The Emperor tetras, native to South America, prefer temperatures within the range of 22 and 26 degrees Celsius, or 72 to 80 degrees Fahrenheit. This can be done using an aquarium heater.

Water hardness should be kept as low as possible, preferably under 3 dGH.

We generally recommend the Fluval-E or the EHEIM Jager. These are great heaters that will work perfectly with most setup while providing accuracy and durability.

The Emperor tetras are generally found in slightly acidic bodies of water, ranging between 6 and 7. This can be achieved using blackwater extracts, botanicals such as Indian almond leaves, or pH buffering products like the Seachem Acid buffer.

As with all fish, it is recommended that you equip your aquarium with a filter. This will ensure the health, longevity, and happiness of your tetras.


Emperor tetras are omnivorous and will eat anything you give them.

It is recommended that you feed your fish a varied diet. This will ensure that your fish absorbs all the nutrients that it needs.

The great majority of their diet should consist of dry foods like flakes, pellets, granules, crisps, and algae wafers

Their diet should be complemented with protein foods, including brine shrimp, infusoria, bloodworms, tubifex, earthworms, and daphnia (water fleas).

Since Emperor tetras have small mouths, it is recommended that you break up their food into smaller pieces if you think it is too big.

You should feed your fish twice a day. To avoid overfeeding your fish, give them enough food for them to eat for 5 minutes. If the fish are still eating once 5 minutes have passed since the start of feeding, then you have overfed them. Adjust the amount you give them next time.


Emperor tetras with Neon tetras.
Emperor tetras with Neon tetras. Sitron, CC BY-SA 3.0, via Wikimedia Commons

Emperor tetras are peaceful when living in a community tank. When compared to other tetras, like Neon tetras, for example, Emperors are much larger. Due to this, they may be a little more prone to nipping other fish in the aquarium. However, this is usually caused by stress. The best way to make your Emperors feel at ease, it to put them in groups of 6 or more.
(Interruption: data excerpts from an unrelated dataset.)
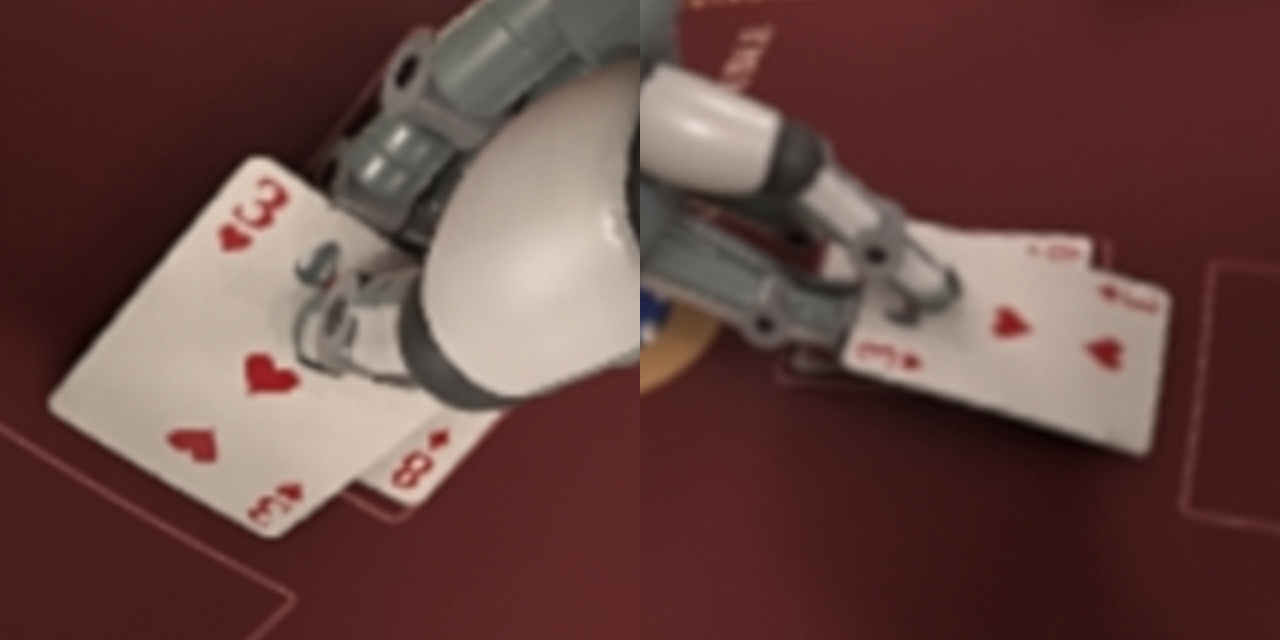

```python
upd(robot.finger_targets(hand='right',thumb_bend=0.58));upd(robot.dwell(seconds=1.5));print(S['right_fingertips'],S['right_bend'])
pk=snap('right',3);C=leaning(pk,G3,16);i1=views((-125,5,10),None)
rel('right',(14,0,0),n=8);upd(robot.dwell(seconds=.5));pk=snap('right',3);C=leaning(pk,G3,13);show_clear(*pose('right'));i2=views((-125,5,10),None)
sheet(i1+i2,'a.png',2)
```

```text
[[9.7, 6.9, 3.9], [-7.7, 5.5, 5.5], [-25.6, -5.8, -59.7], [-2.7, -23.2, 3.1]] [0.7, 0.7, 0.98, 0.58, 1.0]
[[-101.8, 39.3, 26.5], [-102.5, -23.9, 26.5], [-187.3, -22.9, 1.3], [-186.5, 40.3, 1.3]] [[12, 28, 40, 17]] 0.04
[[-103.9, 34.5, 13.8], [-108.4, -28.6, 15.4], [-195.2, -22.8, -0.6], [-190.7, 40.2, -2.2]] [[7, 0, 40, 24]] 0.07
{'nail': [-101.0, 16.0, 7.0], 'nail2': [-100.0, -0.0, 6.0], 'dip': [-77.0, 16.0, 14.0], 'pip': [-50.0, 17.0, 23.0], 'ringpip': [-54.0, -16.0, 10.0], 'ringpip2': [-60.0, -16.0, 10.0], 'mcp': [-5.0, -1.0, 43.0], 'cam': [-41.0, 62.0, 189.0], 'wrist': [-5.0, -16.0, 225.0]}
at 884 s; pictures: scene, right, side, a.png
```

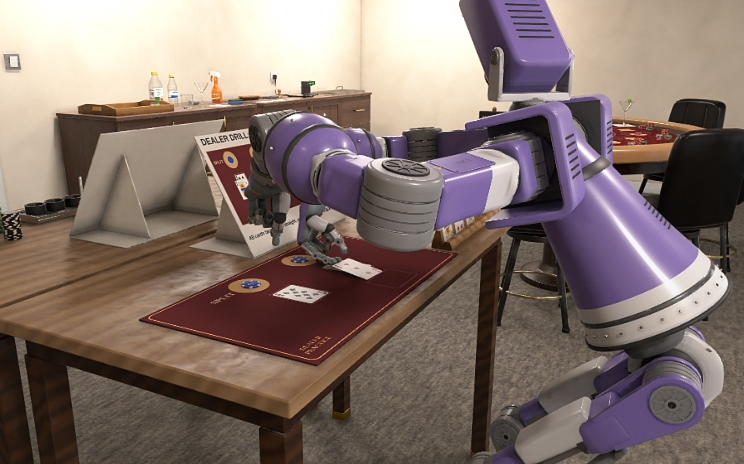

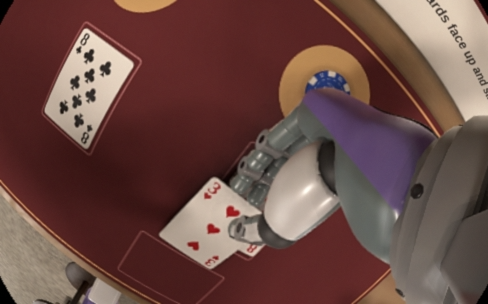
Since they are schooling fish, they much prefer to swim about the aquarium in groups of their own species. By reducing their stress, fishkeepers may drastically reduce the risk of them showing aggression towards other fish.


Emperor tetras can be difficult to breed. Females are not always willing to spawn. Success is relative to the breeding pair’s level of engagement.

To ensure the best possible setup for breeding, you will need to establish a breeding tank.  Ensure that you provide enough vegetation as this will put the fish at ease and encourage spawning. The pH of the water should be slightly acidic, preferably between 5.5 to 6. The water hardness should be as low as possible, with a dGH below 1.5.

When you first introduce the pair to the aquarium, make sure to close the light of the aquarium and if possible, surround the around with paper to prevent light from entering. A few days later, begin to increase the amount of light very slowly in the aquarium. This will encourage the pair to spawn.

Eventually, the pair will spawn, typically between 50 to 100 eggs. At this point, you will want to remove the pair from the aquarium to prevent them from eating the eggs.

The eggs will take 24 to 36 hours to hatch. You should expect a hatch rate between 25 to 50%.

Once hatched, the fry will remain near their eggs for a few days as they feed on yolk sack. Soon enough they will begin to swim around in the aquarium. You should then begin to feed them live foods like infusoria or commercially available prepared foods specifically made for fry fish.

You will be able to feed them bigger foods, like brine shrimp, 2-3 weeks later.

Make sure to keep the lights of the aquarium low, as the eggs and the fry are sensitive to light.